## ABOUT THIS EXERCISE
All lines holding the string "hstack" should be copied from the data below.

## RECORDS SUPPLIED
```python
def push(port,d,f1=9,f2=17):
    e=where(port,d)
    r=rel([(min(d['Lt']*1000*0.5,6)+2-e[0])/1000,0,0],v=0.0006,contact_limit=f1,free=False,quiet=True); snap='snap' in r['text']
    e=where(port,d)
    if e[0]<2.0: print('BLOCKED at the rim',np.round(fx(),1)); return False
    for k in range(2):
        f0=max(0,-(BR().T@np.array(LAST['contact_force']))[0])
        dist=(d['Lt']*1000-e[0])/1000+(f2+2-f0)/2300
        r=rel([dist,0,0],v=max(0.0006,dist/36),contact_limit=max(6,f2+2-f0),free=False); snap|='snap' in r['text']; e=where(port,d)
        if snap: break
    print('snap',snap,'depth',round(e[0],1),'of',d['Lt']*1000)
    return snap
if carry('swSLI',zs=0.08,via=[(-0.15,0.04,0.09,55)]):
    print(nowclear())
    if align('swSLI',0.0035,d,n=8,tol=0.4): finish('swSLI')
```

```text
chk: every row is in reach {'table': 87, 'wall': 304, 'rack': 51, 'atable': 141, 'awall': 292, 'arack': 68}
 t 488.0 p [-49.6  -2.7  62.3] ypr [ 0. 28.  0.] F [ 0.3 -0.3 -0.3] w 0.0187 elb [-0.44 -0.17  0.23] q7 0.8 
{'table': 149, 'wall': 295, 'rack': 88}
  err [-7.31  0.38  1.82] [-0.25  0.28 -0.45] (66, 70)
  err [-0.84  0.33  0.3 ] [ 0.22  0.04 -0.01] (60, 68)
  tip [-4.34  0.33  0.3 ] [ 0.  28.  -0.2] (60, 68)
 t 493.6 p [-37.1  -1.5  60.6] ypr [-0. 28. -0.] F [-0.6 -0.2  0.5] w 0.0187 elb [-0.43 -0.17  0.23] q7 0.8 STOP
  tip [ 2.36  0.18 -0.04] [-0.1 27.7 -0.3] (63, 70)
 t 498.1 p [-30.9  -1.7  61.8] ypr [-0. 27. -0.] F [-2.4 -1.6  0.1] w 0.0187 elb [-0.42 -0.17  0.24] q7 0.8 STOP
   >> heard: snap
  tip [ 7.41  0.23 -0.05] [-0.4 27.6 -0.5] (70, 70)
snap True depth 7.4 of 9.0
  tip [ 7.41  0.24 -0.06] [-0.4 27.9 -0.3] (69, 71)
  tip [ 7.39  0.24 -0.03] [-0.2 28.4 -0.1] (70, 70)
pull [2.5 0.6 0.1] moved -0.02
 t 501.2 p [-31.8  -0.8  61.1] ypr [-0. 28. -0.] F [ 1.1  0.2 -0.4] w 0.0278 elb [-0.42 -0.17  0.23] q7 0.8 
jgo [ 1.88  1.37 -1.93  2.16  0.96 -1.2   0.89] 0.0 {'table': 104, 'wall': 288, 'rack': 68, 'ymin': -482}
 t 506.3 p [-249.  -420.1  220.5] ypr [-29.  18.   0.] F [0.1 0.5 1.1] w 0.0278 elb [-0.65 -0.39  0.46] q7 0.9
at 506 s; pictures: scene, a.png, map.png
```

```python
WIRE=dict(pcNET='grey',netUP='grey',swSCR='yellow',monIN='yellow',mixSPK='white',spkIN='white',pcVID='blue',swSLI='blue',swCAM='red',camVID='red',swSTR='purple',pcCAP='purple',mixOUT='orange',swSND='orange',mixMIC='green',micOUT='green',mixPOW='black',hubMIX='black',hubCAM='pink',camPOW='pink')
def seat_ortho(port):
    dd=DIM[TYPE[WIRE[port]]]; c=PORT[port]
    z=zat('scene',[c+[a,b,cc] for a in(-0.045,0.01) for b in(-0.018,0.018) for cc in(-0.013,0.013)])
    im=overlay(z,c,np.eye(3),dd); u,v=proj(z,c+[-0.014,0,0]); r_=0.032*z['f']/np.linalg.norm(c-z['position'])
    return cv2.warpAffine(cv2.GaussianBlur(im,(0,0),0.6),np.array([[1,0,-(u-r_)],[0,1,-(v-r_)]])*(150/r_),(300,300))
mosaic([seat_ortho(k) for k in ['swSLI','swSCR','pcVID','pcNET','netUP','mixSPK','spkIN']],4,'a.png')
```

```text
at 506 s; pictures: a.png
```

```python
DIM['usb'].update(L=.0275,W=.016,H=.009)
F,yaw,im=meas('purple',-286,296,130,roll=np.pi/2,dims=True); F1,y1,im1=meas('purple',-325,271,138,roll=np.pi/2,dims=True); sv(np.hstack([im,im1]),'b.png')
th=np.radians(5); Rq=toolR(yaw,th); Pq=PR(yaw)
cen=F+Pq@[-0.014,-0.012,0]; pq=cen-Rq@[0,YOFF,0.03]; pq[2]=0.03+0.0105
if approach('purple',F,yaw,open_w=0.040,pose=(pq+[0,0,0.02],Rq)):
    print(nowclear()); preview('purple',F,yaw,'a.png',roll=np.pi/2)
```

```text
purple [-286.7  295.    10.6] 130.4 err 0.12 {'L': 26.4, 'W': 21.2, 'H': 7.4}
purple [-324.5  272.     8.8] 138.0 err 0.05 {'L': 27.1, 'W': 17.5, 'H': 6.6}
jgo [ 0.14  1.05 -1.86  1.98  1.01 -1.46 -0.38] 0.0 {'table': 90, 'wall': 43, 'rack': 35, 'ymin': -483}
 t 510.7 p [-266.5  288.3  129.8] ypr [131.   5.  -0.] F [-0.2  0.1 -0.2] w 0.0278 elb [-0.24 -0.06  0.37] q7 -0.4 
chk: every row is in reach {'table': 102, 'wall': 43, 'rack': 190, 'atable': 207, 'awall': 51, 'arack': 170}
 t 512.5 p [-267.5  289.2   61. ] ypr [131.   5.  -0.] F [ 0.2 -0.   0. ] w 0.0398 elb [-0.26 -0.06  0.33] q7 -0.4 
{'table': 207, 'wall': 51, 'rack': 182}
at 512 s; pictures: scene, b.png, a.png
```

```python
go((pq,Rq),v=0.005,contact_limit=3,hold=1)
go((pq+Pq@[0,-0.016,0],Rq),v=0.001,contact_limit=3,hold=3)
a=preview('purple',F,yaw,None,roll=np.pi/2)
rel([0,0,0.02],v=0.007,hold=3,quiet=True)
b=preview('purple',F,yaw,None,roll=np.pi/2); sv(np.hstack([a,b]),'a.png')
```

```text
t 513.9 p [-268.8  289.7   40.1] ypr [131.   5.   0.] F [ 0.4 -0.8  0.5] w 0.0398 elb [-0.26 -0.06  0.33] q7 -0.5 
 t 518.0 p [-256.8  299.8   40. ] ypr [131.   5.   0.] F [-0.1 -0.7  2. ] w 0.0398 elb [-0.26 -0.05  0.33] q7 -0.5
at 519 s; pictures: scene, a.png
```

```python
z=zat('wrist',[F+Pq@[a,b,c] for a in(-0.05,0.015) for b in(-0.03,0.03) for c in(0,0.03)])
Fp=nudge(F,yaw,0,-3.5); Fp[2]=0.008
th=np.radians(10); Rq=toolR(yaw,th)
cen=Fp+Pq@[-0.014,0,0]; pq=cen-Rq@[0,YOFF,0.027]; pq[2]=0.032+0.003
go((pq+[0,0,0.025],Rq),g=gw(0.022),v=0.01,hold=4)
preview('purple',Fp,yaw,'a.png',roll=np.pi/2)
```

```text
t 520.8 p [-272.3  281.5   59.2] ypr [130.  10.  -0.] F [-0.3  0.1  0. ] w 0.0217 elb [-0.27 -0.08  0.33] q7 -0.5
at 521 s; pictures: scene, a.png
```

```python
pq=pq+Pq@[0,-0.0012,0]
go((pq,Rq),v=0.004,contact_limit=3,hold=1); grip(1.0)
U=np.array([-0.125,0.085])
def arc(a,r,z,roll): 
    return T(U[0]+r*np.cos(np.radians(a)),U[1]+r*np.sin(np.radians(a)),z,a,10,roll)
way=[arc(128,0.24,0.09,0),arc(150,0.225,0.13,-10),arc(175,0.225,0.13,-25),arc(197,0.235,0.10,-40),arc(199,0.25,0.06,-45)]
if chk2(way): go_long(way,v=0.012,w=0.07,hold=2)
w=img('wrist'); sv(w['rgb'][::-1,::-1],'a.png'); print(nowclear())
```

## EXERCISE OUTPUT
F,yaw,im=meas('purple',-286,296,130,roll=np.pi/2,dims=True); F1,y1,im1=meas('purple',-325,271,138,roll=np.pi/2,dims=True); sv(np.hstack([im,im1]),'b.png')
b=preview('purple',F,yaw,None,roll=np.pi/2); sv(np.hstack([a,b]),'a.png')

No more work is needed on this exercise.